CS Talk - Bryan Parno (NOTE LOCATION: BCT MC035, Becton Seminar Room)

Event time: 
Tuesday, February 2, 2016 - 10:30am
Location: 
BCT MC035, Becton Seminar Room See map
15 Prospect Street
New Haven, CT 06511
Event description: 

CS Talk - Bryan Parno

Title:  Fully Verified Outsourced Computation

Host:  Joan Feigenbaum

Coffee/tea - 10:15, BCT MC035

Abstract:

Today, when a client submits her personal data to a remote service, she has little assurance that the service will perform as expected or that her data will remain secure.  Sadly, frequent headline-grabbing data breaches suggest that current best practices are woefully inadequate, especially as computers permeate ever more aspects of our daily lives. 
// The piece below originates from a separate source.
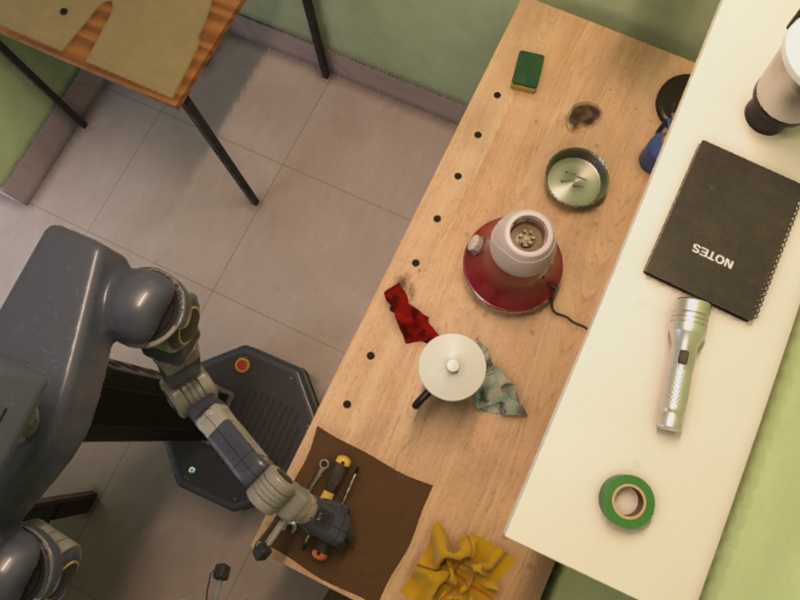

To provide strong, formal guarantees for outsourced computations, I developed a new cryptographic framework, verifiable computation, which allows clients to outsource general computations to completely untrusted services and efficiently verify the correctness of each returned result.  Through improvements to the theory and the underlying systems, we reduced the concrete costs of verification by over twenty orders of magnitude, bringing this research area to the threshold of practicality.  As a result, verifiable computation is now a thriving area of research that has produced several startups, as well as proposals to enhance the security and privacy of X.509, MapReduce, and Bitcoin.

While verifiable computation provides strong, mathematical guarantees, even the best cryptographic system in the world is useless if implemented badly, applied incorrectly, or used in a larger, vulnerable system.  Thus, over the last three years I have led a large team of researchers and engineers in the Ironclad project, working to push the boundaries of formal software verification in order to fully verify the security and reliability of complex systems.  By developing a set of new tools and methodologies, Ironclad produced the first complete stack of verified-secure software, including a verified kernel, verified drivers, verified system and cryptographic libraries, and four exemplar applications.  We also recently produced the first methodology for verifying both the safety and liveness of complex distributed systems implementations.  The Ironclad applications have performance comparable to unverified systems, demonstrating that verification is compatible with practicality.  While interesting challenges remain, I expect that verification will fundamentally improve the software that underpins our digital and physical infrastructure.

Bio:

Bryan Parno is a Researcher in the Security and Privacy Group at Microsoft Research.  After receiving a Bachelor’s degree from Harvard College, he completed his PhD at Carnegie Mellon University, where his dissertation won the 2010 ACM Doctoral Dissertation Award.  He formalized and worked to optimize verifiable computation, receiving a Best Paper Award at the IEEE Symposium on Security and Privacy his advances.  He coauthored a book on Bootstrapping Trust in Modern Computers, and his work in that area has been incorporated into the latest security enhancements in Intel CPUs. His research into security for new application models was incorporated into Windows and received a Best Paper Awards at the IEEE Symposium on Security and Privacy and the USENIX Symposium on Networked Systems Design and Implementation.  He has recently extended his interest in bootstrapping trust to the problem of building practical, formally verified secure systems. His other research interests include user authentication, secure network protocols, and security in constrained environments (e.g., RFID tags, sensor networks, or vehicles).